GM discontinued the Smart Driver service and terminated its relationships with LexisNexis and Virsk back in April 2024 following an investigation by the New York Times that exposed the data-sharing practises. and terminated relationships with LexisNexis and Verisk following a New York Times investigation exposing the data-sharing practices. Chief Executive Mary Barra addressed the matter to Detroit Free Press in May 2024, stating: “We take our customers’ data security and privacy very, very seriously […] We’re going to work hard to be very transparent and be very privacy-focused with our consumers, and [we] learned a lot of lessons in this, and we’ll get better.”

The allegations centred on what regulators characterised as a misleading enrollment process for OnStar services that failed to clearly disclose data collection and third-party sales.
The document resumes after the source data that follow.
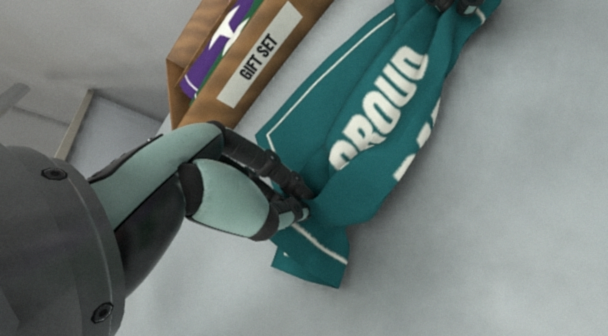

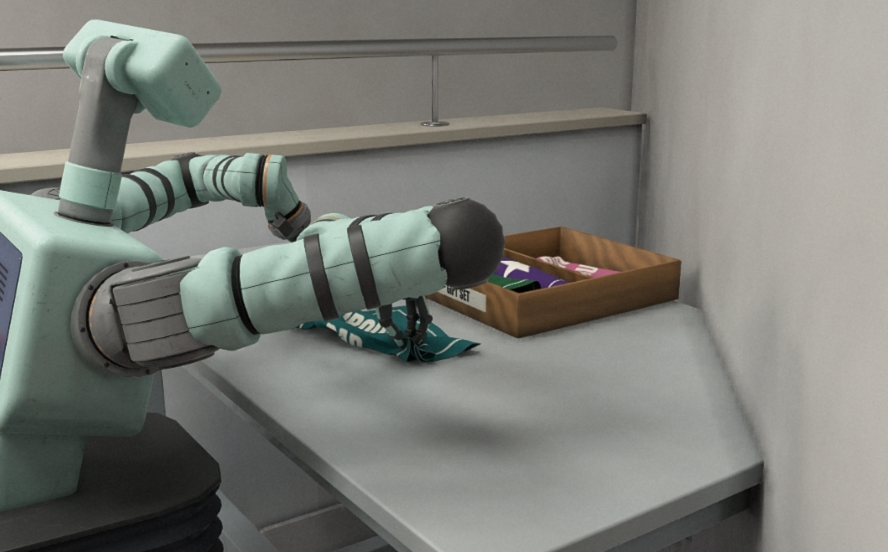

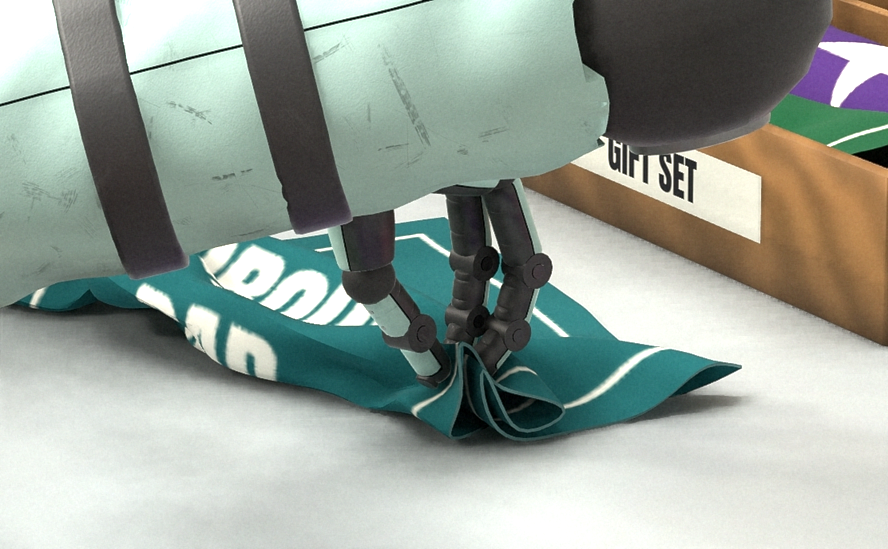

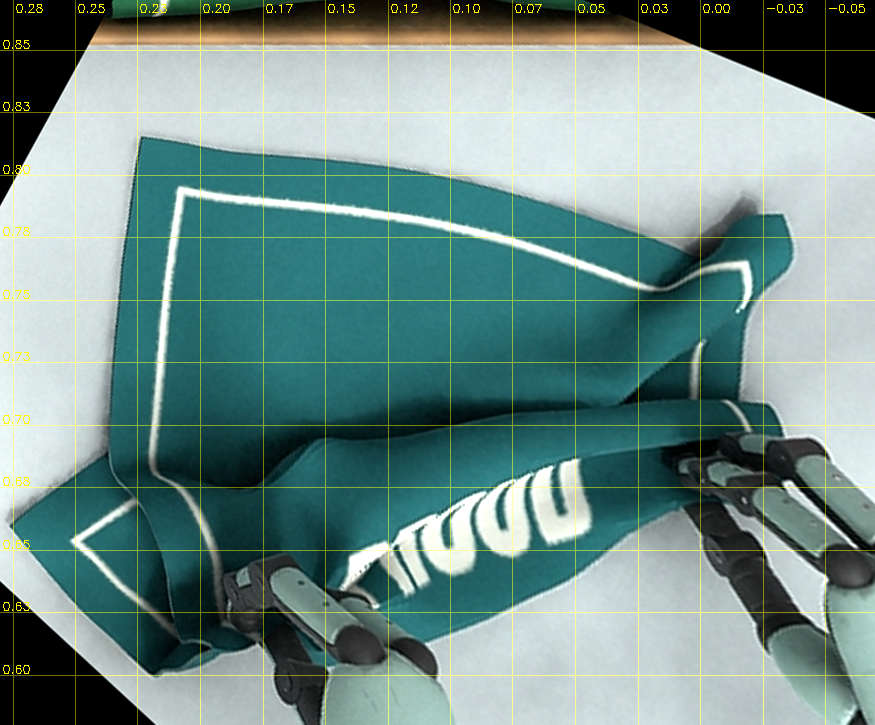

Lina Khan, who served as chair of the FTC during the Biden administration, stated in January 2025 that “GM monitored and sold people’s precise geolocation data and driver behavior information” while describing the regulatory action as “safeguarding Americans’ privacy and protecting people from unchecked surveillance”. 

To improve customer transparency, GM confirmed it has consolidated multiple US privacy statements into a single document and expanded programmes allowing customers to access and delete their personal information. The automaker confirmed it collects anonymised data for internal research and development—in-keeping with the FTC’s ruling—while occasionally sharing de-identified information with partners including the University of Michigan for urban planning purposes.  It also acknowledged that consumer privacy is of growing importance as vehicle connectivity becomes “increasingly integral to the driving experience”.